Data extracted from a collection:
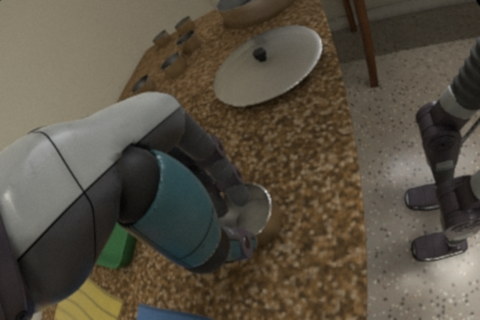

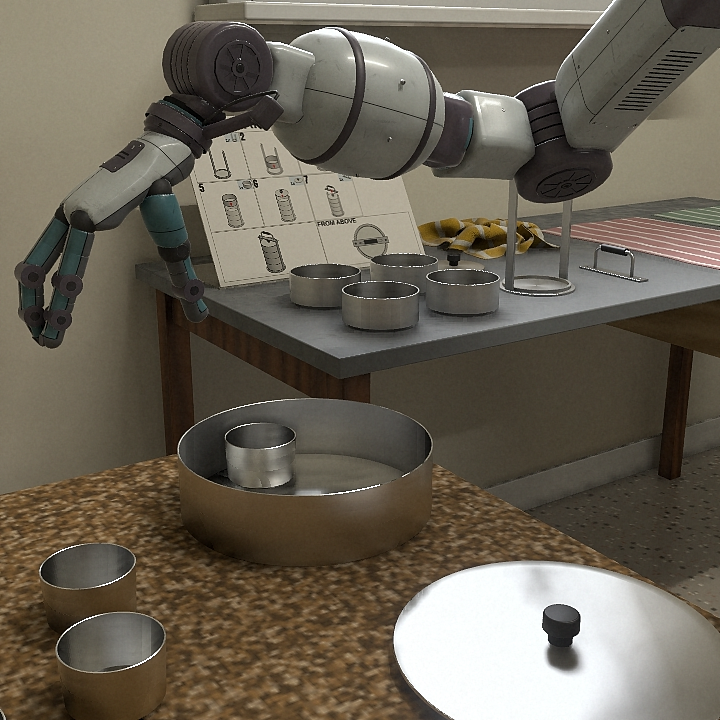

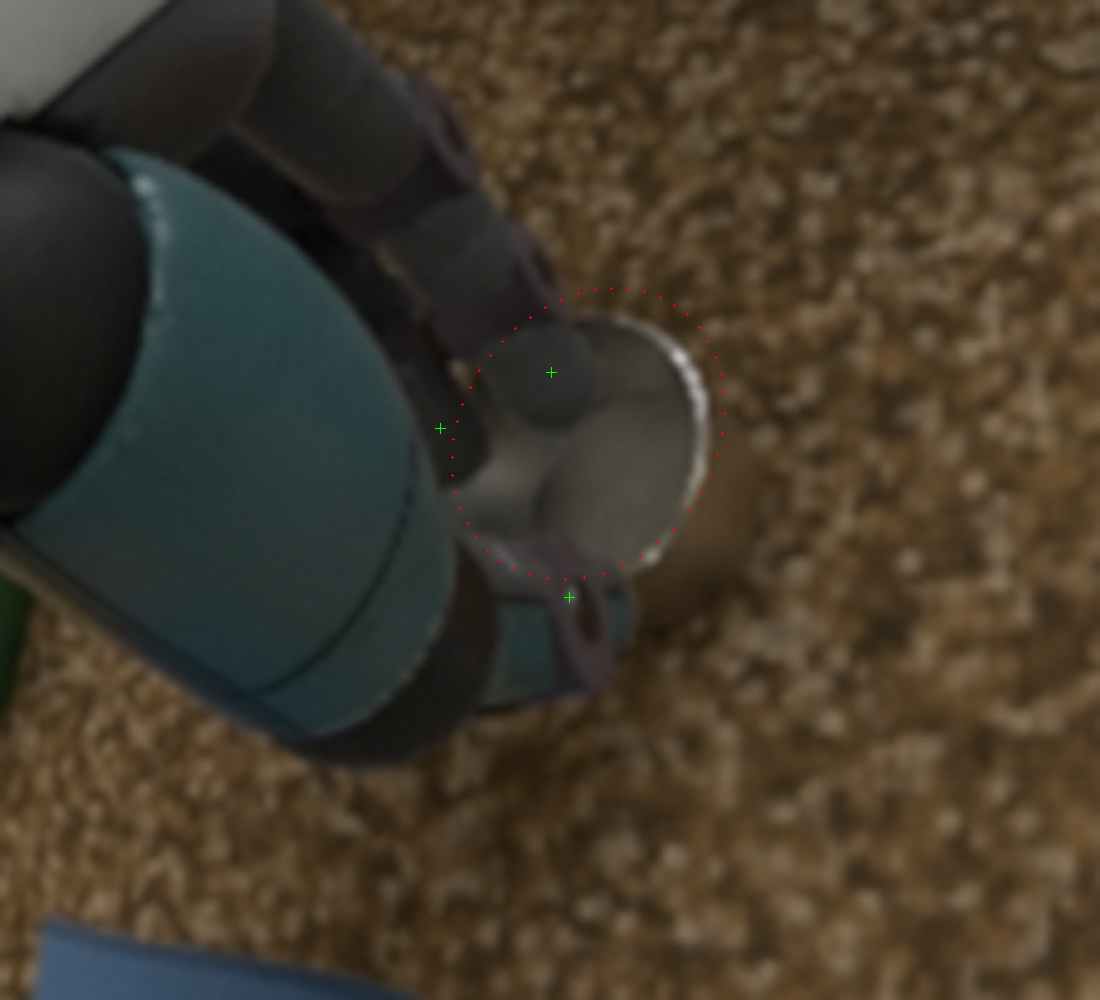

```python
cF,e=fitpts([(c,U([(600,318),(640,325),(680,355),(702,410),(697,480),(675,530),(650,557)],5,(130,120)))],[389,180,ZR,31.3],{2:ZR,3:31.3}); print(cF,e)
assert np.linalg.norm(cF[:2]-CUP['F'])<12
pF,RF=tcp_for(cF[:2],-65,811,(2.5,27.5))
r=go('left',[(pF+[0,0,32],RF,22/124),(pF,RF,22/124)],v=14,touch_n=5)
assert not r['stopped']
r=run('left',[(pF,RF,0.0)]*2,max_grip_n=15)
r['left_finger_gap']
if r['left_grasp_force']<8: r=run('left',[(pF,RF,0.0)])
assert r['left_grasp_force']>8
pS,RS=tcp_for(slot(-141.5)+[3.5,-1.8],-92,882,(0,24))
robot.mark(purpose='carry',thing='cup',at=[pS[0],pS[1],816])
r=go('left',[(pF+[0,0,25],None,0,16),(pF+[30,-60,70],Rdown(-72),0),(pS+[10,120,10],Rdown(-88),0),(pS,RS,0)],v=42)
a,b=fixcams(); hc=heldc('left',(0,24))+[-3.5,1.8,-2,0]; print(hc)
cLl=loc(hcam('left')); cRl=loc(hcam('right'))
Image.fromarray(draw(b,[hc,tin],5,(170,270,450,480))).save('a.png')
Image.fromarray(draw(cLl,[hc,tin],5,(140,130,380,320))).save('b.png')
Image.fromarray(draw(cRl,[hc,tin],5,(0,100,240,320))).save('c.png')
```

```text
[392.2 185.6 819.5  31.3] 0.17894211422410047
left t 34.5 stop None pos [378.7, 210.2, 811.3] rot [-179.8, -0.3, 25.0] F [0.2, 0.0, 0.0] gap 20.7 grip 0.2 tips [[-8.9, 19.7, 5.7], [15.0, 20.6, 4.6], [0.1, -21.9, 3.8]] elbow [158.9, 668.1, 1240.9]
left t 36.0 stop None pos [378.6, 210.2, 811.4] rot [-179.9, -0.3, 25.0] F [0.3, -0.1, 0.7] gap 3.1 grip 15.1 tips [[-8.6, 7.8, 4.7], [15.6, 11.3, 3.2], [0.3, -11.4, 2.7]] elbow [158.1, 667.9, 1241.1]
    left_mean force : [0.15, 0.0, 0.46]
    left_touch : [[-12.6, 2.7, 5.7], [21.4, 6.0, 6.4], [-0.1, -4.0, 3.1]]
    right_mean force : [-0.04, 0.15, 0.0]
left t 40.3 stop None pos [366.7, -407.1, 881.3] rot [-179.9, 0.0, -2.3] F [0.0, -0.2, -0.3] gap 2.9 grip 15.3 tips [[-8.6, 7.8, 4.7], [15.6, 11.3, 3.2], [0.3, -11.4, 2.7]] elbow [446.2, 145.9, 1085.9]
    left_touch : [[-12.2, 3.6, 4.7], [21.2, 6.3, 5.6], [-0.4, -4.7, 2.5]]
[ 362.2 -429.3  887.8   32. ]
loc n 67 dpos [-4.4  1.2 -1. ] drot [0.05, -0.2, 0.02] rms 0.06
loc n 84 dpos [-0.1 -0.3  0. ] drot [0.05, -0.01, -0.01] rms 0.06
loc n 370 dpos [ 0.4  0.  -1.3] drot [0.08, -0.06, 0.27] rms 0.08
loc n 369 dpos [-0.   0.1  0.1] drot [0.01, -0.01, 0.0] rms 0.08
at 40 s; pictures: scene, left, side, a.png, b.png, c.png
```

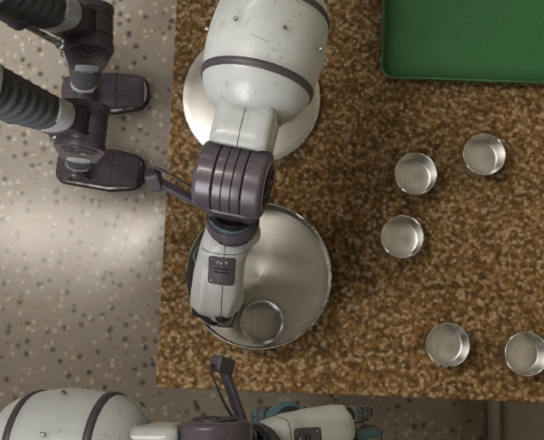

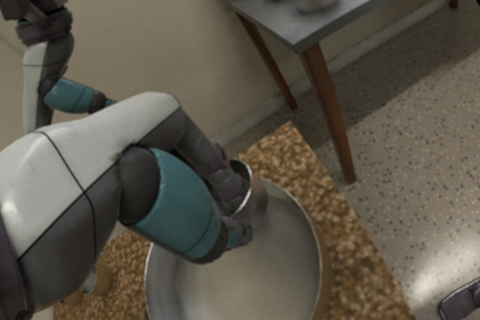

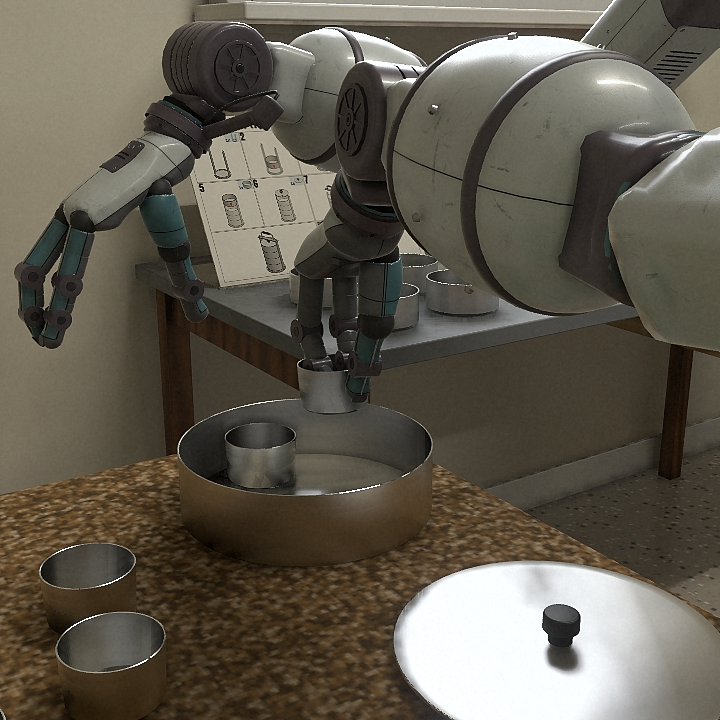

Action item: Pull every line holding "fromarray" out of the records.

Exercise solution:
Image.fromarray(draw(b,[hc,tin],5,(170,270,450,480))).save('a.png')
Image.fromarray(draw(cLl,[hc,tin],5,(140,130,380,320))).save('b.png')
Image.fromarray(draw(cRl,[hc,tin],5,(0,100,240,320))).save('c.png')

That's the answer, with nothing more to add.